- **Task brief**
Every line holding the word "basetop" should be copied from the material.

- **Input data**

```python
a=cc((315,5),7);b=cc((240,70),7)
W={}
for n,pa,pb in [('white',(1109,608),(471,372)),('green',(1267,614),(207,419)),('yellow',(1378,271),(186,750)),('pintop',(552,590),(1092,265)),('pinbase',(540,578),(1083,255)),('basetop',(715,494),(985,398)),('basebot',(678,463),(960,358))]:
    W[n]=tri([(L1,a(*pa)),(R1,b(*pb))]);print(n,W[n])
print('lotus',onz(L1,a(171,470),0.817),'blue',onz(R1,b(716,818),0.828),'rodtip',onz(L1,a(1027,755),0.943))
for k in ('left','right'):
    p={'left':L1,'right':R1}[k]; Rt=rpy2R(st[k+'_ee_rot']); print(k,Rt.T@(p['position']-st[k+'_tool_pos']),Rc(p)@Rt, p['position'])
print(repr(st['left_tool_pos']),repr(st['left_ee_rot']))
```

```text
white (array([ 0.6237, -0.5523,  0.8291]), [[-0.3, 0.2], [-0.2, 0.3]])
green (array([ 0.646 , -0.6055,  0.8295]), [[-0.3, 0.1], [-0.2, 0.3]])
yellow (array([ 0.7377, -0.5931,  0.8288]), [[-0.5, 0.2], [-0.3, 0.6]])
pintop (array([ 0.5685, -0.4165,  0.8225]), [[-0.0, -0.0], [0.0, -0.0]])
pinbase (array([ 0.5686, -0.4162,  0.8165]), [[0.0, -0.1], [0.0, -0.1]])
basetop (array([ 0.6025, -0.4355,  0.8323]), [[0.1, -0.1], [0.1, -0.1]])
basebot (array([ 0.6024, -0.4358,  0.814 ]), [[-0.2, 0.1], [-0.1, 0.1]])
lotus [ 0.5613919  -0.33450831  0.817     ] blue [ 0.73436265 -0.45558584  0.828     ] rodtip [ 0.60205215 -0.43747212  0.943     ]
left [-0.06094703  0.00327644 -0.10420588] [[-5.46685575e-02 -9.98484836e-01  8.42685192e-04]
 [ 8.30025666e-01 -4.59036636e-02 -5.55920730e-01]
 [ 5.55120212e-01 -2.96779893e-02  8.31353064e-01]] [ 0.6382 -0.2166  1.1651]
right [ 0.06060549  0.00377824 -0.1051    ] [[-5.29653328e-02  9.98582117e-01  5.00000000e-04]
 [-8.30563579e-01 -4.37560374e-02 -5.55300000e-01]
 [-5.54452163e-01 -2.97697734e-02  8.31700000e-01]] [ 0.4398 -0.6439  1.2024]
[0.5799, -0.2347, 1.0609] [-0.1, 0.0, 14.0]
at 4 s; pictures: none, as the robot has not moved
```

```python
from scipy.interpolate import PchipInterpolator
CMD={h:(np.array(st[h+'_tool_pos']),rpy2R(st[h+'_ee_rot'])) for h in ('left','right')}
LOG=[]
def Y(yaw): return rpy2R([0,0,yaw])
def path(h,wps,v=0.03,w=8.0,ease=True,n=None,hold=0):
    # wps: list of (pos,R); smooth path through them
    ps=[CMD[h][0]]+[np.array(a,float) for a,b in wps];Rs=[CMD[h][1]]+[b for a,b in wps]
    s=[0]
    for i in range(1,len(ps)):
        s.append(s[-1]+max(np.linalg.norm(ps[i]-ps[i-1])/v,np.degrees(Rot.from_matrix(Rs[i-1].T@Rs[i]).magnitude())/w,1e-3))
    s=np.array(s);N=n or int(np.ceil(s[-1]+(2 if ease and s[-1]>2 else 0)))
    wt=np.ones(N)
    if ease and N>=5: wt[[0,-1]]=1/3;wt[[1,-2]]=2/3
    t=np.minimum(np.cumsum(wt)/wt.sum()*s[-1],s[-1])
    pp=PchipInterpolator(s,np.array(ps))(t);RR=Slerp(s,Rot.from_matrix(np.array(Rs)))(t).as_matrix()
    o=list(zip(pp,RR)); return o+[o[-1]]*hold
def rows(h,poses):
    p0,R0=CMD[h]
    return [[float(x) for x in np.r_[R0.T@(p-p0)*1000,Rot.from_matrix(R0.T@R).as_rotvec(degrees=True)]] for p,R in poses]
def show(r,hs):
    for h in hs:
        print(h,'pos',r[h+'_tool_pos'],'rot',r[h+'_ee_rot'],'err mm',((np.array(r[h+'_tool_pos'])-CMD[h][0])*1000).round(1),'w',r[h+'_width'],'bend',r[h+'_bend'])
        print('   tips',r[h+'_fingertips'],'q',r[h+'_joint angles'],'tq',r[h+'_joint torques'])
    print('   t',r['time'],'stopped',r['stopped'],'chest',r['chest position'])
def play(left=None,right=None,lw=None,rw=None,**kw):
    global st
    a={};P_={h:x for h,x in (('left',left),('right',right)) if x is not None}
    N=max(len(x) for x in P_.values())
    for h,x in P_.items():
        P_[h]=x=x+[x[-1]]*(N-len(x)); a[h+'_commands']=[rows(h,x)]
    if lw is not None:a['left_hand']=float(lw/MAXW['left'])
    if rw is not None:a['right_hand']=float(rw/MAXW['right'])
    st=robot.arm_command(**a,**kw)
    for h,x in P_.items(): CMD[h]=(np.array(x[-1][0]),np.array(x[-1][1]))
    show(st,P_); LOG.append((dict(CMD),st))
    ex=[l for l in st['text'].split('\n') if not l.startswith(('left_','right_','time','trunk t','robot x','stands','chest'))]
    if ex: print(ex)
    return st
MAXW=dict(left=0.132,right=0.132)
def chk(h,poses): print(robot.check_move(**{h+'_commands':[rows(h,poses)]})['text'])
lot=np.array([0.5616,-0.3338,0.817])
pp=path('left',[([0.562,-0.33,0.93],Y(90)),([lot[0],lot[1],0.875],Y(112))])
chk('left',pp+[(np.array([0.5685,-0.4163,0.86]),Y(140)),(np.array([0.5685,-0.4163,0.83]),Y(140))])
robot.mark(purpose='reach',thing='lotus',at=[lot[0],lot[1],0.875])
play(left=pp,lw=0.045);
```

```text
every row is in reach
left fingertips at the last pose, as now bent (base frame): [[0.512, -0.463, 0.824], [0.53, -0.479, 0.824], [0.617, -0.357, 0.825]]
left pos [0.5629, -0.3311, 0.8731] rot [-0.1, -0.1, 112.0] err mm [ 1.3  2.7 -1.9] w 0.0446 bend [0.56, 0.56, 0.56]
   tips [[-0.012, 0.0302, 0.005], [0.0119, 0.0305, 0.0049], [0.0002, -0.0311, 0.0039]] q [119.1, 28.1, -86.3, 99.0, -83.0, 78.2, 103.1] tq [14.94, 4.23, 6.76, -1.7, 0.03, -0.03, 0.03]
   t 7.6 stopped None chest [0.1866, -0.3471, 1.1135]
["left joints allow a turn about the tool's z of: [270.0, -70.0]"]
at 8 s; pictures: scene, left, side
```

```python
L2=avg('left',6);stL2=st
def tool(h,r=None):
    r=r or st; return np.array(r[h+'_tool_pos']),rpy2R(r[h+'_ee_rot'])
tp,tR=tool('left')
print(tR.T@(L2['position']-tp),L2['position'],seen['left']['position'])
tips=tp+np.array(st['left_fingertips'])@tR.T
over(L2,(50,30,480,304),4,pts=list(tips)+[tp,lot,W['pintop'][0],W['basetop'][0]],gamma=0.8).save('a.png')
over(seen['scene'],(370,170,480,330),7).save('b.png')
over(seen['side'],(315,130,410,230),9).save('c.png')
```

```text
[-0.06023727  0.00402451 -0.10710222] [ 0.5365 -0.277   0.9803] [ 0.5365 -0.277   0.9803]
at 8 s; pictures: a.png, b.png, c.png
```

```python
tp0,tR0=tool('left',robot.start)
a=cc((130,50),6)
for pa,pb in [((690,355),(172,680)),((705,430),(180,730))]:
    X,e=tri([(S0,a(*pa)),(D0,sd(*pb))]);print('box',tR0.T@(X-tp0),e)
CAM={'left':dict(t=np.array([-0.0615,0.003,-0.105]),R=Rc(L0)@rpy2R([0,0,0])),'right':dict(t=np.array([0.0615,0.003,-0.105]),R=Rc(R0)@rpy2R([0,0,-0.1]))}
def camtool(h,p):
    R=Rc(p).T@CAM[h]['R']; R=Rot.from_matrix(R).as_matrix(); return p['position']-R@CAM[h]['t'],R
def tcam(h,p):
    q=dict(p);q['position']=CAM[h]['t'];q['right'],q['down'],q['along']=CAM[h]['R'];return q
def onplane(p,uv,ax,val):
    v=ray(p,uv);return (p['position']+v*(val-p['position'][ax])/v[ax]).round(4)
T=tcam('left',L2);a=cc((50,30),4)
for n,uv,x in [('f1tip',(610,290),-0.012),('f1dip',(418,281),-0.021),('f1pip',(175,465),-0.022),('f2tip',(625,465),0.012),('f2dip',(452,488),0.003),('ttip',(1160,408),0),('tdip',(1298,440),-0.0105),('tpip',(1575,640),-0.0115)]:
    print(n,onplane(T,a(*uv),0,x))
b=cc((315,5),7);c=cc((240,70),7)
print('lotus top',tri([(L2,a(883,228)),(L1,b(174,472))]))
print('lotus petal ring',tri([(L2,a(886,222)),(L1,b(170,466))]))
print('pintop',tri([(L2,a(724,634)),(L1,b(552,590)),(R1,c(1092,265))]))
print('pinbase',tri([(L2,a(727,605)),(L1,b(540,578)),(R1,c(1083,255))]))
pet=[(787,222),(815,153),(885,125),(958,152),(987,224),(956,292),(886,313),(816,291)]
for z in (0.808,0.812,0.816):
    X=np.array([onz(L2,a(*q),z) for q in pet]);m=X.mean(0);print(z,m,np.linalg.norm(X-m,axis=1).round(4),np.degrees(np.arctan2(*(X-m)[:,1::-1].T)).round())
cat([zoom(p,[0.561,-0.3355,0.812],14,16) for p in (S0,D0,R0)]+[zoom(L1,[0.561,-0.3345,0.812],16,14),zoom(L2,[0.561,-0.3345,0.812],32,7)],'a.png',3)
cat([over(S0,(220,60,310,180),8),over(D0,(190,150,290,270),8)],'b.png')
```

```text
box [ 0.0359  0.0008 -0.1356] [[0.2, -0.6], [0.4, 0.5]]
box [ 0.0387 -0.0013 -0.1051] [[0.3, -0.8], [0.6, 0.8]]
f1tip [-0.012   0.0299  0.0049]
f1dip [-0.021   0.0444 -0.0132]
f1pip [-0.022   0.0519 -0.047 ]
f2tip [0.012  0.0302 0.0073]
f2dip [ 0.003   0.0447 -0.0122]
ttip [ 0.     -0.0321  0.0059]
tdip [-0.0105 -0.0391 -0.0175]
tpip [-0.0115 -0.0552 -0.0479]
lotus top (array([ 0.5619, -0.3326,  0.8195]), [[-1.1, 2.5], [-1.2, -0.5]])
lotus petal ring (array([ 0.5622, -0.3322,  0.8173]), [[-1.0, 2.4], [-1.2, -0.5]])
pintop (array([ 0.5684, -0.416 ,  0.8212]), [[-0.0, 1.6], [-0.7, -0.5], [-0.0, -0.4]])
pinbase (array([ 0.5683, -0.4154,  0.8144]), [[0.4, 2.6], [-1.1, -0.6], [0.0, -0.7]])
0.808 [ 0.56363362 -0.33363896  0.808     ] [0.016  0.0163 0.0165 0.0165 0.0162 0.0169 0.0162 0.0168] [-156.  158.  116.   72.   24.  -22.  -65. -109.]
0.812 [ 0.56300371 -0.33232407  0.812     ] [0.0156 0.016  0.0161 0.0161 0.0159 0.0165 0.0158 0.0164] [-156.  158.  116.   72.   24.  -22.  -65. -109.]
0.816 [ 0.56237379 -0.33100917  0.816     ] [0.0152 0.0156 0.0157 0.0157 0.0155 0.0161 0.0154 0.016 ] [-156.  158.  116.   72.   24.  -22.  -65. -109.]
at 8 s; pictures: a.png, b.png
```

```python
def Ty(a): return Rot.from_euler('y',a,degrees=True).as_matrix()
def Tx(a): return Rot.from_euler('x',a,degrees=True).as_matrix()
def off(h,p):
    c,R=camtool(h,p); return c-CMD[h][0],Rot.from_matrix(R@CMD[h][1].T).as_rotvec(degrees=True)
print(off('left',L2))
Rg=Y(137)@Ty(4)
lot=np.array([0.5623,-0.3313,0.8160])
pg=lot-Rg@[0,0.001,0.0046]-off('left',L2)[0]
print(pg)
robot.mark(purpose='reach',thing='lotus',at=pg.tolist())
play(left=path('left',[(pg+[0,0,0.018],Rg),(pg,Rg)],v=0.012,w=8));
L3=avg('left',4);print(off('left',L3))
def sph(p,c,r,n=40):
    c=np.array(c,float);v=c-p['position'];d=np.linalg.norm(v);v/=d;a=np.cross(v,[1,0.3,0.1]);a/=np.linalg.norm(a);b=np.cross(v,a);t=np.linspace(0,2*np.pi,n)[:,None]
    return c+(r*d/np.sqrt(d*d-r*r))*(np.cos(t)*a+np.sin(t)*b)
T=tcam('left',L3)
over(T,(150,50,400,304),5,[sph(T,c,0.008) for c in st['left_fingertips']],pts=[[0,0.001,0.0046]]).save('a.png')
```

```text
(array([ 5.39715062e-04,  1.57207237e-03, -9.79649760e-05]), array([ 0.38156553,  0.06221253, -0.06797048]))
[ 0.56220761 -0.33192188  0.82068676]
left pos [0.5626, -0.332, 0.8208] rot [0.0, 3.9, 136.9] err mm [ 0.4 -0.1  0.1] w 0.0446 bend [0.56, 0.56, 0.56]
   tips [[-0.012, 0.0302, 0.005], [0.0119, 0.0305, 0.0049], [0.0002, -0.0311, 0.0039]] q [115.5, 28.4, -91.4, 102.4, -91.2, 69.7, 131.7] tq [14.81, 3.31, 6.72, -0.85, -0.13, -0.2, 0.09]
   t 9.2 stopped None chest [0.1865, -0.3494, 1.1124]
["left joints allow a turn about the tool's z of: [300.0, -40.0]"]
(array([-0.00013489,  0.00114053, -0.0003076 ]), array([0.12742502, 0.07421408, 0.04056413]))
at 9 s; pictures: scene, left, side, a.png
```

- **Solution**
for n,pa,pb in [('white',(1109,608),(471,372)),('green',(1267,614),(207,419)),('yellow',(1378,271),(186,750)),('pintop',(552,590),(1092,265)),('pinbase',(540,578),(1083,255)),('basetop',(715,494),(985,398)),('basebot',(678,463),(960,358))]:
basetop (array([ 0.6025, -0.4355,  0.8323]), [[0.1, -0.1], [0.1, -0.1]])
over(L2,(50,30,480,304),4,pts=list(tips)+[tp,lot,W['pintop'][0],W['basetop'][0]],gamma=0.8).save('a.png')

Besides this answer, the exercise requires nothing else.